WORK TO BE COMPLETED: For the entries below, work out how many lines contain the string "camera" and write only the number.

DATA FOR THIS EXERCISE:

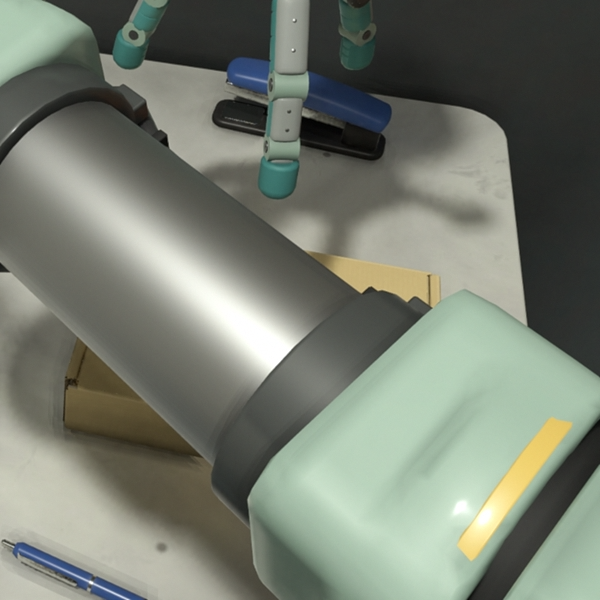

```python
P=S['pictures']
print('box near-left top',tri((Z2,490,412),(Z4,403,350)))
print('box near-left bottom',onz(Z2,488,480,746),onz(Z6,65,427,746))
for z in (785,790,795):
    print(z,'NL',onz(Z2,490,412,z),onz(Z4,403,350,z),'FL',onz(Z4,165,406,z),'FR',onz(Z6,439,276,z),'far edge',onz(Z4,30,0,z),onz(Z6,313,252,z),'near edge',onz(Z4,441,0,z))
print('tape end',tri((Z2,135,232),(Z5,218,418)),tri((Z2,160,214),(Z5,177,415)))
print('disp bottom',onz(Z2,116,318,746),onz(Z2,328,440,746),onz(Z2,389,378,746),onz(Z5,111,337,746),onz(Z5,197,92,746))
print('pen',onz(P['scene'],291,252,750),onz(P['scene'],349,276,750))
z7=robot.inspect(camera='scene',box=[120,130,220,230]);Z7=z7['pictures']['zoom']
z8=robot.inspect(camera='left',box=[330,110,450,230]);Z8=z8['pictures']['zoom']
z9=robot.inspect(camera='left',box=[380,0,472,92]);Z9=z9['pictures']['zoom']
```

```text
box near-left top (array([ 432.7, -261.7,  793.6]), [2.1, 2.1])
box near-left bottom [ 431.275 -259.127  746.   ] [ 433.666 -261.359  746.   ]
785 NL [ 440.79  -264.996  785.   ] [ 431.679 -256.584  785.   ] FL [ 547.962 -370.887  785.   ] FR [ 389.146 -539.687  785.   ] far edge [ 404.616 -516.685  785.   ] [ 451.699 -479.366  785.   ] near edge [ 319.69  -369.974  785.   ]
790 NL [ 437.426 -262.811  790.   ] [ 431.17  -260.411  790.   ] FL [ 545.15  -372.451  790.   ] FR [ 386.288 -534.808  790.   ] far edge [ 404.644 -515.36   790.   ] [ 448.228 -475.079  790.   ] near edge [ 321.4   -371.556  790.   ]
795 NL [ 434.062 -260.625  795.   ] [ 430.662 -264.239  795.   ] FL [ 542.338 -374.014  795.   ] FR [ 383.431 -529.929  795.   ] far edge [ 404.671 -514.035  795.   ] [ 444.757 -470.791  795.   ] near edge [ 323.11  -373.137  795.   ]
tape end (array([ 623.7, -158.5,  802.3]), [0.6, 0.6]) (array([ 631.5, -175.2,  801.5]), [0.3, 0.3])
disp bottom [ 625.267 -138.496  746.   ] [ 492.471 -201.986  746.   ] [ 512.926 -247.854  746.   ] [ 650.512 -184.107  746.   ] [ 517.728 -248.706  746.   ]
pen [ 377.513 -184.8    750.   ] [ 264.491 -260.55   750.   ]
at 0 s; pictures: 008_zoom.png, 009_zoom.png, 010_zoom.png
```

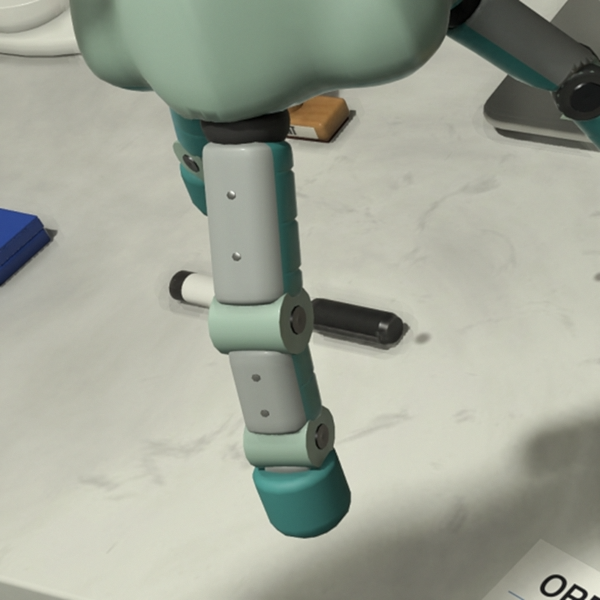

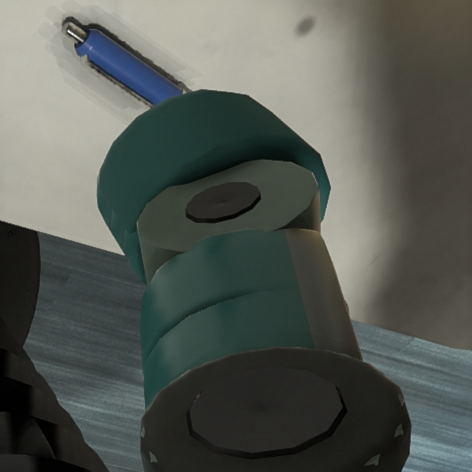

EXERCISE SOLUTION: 3